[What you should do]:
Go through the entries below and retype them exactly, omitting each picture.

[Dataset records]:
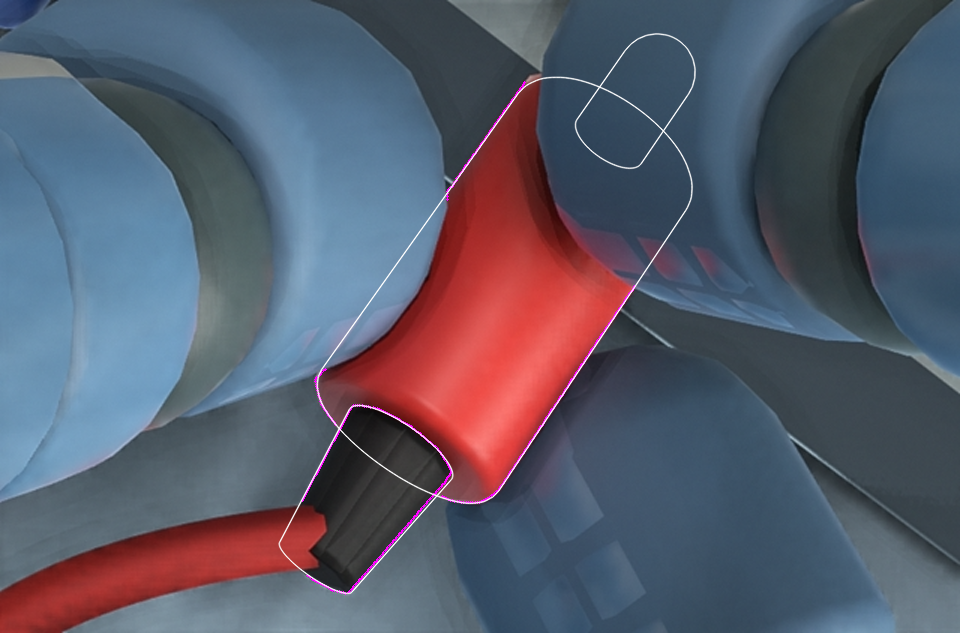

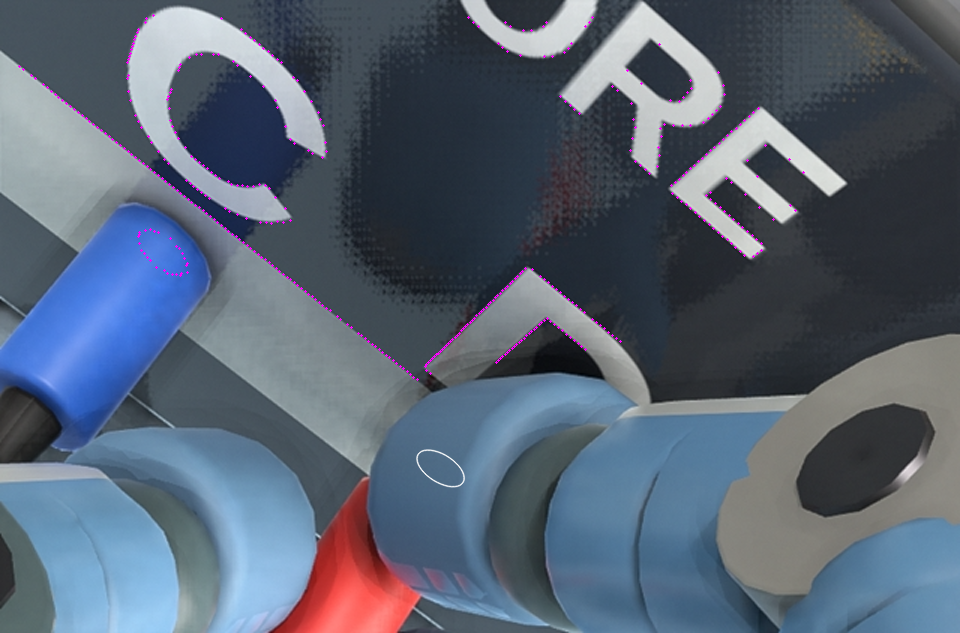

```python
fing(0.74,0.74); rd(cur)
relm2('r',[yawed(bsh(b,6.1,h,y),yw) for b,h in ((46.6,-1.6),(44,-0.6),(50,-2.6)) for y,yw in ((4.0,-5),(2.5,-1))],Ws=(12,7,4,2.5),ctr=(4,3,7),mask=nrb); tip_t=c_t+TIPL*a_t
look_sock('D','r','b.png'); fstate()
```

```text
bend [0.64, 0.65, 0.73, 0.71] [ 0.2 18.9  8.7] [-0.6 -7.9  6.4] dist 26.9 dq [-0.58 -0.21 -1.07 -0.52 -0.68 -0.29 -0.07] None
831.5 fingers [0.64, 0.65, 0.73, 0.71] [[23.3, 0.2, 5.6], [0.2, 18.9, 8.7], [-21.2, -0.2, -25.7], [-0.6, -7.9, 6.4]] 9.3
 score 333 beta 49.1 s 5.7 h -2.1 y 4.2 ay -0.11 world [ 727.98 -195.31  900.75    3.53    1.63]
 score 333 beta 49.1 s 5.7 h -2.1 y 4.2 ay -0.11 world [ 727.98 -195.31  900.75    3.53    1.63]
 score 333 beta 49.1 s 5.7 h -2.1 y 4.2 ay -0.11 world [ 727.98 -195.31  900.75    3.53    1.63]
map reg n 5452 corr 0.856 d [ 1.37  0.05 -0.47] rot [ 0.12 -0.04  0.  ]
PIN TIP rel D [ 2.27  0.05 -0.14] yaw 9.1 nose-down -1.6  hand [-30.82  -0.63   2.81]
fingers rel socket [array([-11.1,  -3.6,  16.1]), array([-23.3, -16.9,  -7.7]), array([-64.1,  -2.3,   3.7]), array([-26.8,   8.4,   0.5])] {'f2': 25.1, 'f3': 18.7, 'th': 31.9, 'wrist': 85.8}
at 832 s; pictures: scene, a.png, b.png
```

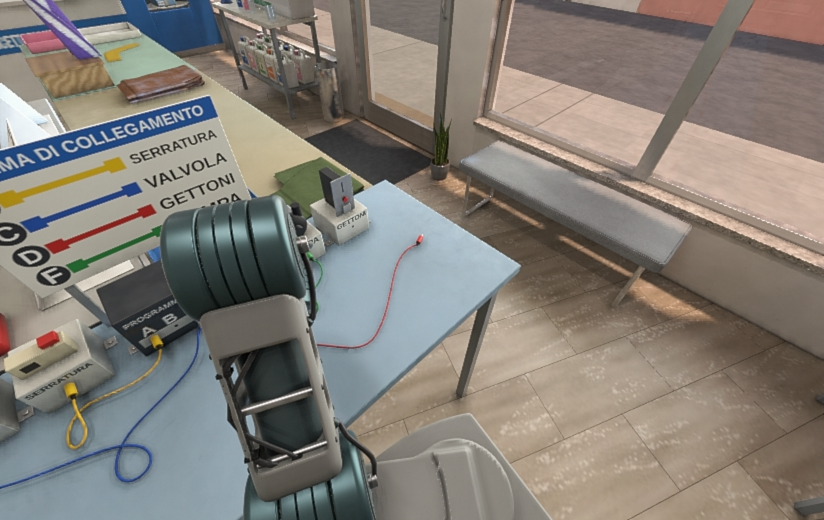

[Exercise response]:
```python
fing(0.74,0.74); rd(cur)
relm2('r',[yawed(bsh(b,6.1,h,y),yw) for b,h in ((46.6,-1.6),(44,-0.6),(50,-2.6)) for y,yw in ((4.0,-5),(2.5,-1))],Ws=(12,7,4,2.5),ctr=(4,3,7),mask=nrb); tip_t=c_t+TIPL*a_t
look_sock('D','r','b.png'); fstate()
```

```text
bend [0.64, 0.65, 0.73, 0.71] [ 0.2 18.9  8.7] [-0.6 -7.9  6.4] dist 26.9 dq [-0.58 -0.21 -1.07 -0.52 -0.68 -0.29 -0.07] None
831.5 fingers [0.64, 0.65, 0.73, 0.71] [[23.3, 0.2, 5.6], [0.2, 18.9, 8.7], [-21.2, -0.2, -25.7], [-0.6, -7.9, 6.4]] 9.3
 score 333 beta 49.1 s 5.7 h -2.1 y 4.2 ay -0.11 world [ 727.98 -195.31  900.75    3.53    1.63]
 score 333 beta 49.1 s 5.7 h -2.1 y 4.2 ay -0.11 world [ 727.98 -195.31  900.75    3.53    1.63]
 score 333 beta 49.1 s 5.7 h -2.1 y 4.2 ay -0.11 world [ 727.98 -195.31  900.75    3.53    1.63]
map reg n 5452 corr 0.856 d [ 1.37  0.05 -0.47] rot [ 0.12 -0.04  0.  ]
PIN TIP rel D [ 2.27  0.05 -0.14] yaw 9.1 nose-down -1.6  hand [-30.82  -0.63   2.81]
fingers rel socket [array([-11.1,  -3.6,  16.1]), array([-23.3, -16.9,  -7.7]), array([-64.1,  -2.3,   3.7]), array([-26.8,   8.4,   0.5])] {'f2': 25.1, 'f3': 18.7, 'th': 31.9, 'wrist': 85.8}
at 832 s; pictures: scene, a.png, b.png
```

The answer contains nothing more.